MSM: The Next Generation
Blogging here has been light in the past week because I’ve been extraordinarily busy helping launch Metrovox.co.uk, a web site produced by students on the postgraduate international journalism course at City University in London.
I designed the site and the underlying database and content management application, and have spent much of the past week dealing with the many inevitable gremlins we discovered in its first week of operation. I’m bracing myself for another week of 12-hour days.
In addition to material produced by its own staff, the web site is publishing stories produced by other students for two newspapers, the midmarket London Planet and the broadsheet London Globe. This gives us a large talent pool to draw on. Here are some highlights to keep you busy while this blog is on semi-hiatus:
- Globe editor Gill Murdoch looks at how post-traumatic stress disorder affects Northern Ireland paramilitaries and the difficulty they have getting treatment.
- Spencer Anderson about how construction work for the 2008 Beijing Olympics has left thousands of people homeless.

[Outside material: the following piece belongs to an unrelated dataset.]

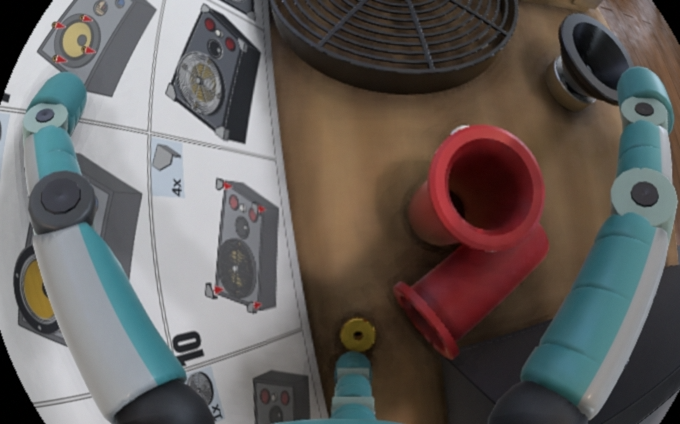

- The extremely over-qualified editor-in-chief of Metrovox, Ali Amar (who also runs Morocco’s Le Journal Hebdomadaire), snooped around the allegedly reformed Finsbury Park Mosque — and had a run-in with the police for his trouble. The Finsbury Park story hasn’t been published yet, but earlier in the week, Amar wrote a piece about Kuwaiti suffragettes.
- Lucie Tvaruzkova interviews Chelsea goalkeeper Petr Cech.

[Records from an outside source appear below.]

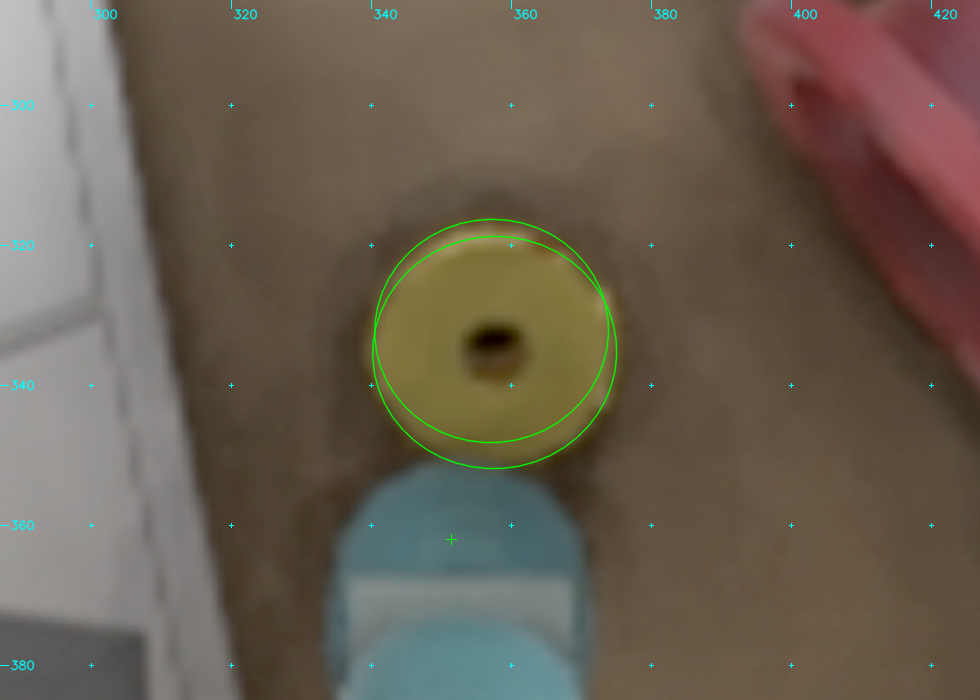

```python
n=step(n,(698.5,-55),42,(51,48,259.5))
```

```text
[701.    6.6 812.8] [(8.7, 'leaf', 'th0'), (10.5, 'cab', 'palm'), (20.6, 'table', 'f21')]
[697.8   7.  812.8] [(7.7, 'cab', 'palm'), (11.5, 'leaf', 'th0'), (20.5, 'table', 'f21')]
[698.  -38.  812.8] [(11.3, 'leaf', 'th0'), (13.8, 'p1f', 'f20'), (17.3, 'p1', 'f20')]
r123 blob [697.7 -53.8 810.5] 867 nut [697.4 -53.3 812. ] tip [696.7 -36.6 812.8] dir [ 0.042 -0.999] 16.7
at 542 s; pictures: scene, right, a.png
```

- Ruth Hetherington conducts interviews with holders of odd jobs in London, including a 23-year-old Brazillian who holds a sign on Oxford Street, sometimes for nine hours on end.
- Indians around the world are outraged by the Indian government’s decision that the country’s first Formula 1 driver can’t display a design based on the Indian flag on his helmet, writes Rashi Khilnani.
Rashi also reviewed the Afghan Kitchen restaurant in Islington, where you really should go to eat. The pumpkin is amazing.